Apesar de serem a capela e o cemitério os centros principais e os pontos de referência do "culto aos Britos", não se pode estabelecer concretas vinculações entre a devoção aos "santos Britos" e a prática do catolicismo. A identificação mística dos Britos como "figuras santas", portadoras de poderes sobrenaturais, é um desses fenômenos — não tão incomuns — arreligiosos. As fotos dos Britos são encontradas em centros espíritas, do mesmo modo que os apelos aos poderes dos mártires são formulados indistintamente por devotos de todas as crenças.

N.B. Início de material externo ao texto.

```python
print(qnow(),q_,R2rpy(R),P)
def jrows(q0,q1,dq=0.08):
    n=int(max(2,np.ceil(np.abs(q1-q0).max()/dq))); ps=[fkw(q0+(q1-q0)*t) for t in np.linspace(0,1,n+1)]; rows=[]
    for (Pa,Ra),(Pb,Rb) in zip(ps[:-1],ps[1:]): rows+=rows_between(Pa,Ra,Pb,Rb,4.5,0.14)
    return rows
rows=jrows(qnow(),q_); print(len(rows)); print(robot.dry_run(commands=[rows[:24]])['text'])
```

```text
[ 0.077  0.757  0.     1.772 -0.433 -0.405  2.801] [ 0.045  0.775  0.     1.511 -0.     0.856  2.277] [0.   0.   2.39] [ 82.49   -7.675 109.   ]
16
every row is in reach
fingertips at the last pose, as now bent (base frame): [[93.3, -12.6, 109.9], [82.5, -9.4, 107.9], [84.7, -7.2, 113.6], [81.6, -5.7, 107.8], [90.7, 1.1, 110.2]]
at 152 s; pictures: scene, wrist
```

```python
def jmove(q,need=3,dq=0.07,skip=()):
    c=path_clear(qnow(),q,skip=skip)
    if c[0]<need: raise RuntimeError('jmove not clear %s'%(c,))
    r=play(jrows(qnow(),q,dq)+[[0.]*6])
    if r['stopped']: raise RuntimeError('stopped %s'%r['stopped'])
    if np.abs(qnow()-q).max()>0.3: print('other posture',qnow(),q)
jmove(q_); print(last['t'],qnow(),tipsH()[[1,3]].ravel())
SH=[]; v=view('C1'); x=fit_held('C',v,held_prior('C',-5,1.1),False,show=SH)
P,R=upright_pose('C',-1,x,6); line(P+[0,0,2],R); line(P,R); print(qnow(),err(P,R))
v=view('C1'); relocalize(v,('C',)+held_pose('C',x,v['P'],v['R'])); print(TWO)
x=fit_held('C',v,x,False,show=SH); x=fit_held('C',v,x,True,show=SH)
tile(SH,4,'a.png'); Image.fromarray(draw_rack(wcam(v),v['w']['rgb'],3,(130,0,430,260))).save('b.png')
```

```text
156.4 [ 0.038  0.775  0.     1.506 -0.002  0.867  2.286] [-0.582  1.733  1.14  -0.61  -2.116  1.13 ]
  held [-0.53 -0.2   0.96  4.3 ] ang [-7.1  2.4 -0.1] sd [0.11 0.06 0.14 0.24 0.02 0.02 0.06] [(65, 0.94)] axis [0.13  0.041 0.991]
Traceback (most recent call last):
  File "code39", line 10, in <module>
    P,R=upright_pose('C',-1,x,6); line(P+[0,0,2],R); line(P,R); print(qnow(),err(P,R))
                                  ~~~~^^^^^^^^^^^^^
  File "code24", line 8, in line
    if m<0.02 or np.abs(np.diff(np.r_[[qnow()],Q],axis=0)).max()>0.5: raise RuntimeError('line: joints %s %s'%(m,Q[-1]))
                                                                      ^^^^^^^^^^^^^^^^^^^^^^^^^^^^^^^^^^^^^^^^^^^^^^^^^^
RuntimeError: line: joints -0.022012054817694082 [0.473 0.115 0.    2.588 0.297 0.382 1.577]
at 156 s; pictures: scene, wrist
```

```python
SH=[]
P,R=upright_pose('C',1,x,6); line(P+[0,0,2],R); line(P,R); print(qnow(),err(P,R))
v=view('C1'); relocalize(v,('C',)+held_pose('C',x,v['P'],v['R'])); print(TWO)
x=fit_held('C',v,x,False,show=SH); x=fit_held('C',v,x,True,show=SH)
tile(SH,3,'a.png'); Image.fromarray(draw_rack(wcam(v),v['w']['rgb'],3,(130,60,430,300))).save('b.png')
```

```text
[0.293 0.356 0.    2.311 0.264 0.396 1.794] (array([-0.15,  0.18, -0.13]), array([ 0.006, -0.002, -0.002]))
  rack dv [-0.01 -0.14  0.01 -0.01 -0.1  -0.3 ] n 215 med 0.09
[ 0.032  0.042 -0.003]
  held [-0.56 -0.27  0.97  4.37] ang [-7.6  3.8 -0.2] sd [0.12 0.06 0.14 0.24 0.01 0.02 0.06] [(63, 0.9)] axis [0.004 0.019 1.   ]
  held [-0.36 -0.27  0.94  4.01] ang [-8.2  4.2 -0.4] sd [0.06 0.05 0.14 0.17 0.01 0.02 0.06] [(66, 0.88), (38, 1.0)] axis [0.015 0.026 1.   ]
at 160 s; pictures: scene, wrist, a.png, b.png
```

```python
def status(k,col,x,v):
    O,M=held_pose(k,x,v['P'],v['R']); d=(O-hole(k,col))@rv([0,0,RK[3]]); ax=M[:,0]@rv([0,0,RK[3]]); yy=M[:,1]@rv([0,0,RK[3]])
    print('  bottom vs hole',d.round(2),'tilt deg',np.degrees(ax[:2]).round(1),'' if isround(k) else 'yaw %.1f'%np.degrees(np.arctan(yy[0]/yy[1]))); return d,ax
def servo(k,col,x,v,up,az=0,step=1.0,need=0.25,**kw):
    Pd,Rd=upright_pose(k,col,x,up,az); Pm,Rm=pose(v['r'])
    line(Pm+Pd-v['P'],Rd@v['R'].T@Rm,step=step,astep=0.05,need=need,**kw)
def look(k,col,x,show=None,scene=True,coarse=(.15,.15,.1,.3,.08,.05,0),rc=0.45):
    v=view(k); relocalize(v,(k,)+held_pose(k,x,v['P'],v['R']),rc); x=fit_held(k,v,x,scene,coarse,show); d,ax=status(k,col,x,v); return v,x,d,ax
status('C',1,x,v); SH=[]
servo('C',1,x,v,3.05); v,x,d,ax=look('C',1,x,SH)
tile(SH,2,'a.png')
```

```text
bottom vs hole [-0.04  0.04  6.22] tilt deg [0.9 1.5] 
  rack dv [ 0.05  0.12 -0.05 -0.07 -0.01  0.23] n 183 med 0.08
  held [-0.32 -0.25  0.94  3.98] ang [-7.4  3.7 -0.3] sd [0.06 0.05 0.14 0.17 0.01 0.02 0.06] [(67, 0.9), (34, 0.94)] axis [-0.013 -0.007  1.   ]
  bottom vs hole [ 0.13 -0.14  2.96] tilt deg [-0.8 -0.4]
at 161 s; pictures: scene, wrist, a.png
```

O que melhor pode conduzir à compreensão da persistência da fé nos Britos é uma breve leitura dos bilhetes que se acumulam sobre o "altar" e nos escritos das paredes da "sala dos milagres", pedindo ou testemunhando graças alcançadas.

No totalidade, os fiéis recorrem a três categorias de problemas que afligem, um com exclusividade e os outros dois com mais frequência, as massas desprovidas de bens materiais: a segurança num emprego para o homem da casa, o marido ou o filho; a segurança de boa saúde e a cura de doenças e o ajustamento da vida sentimental e familiar.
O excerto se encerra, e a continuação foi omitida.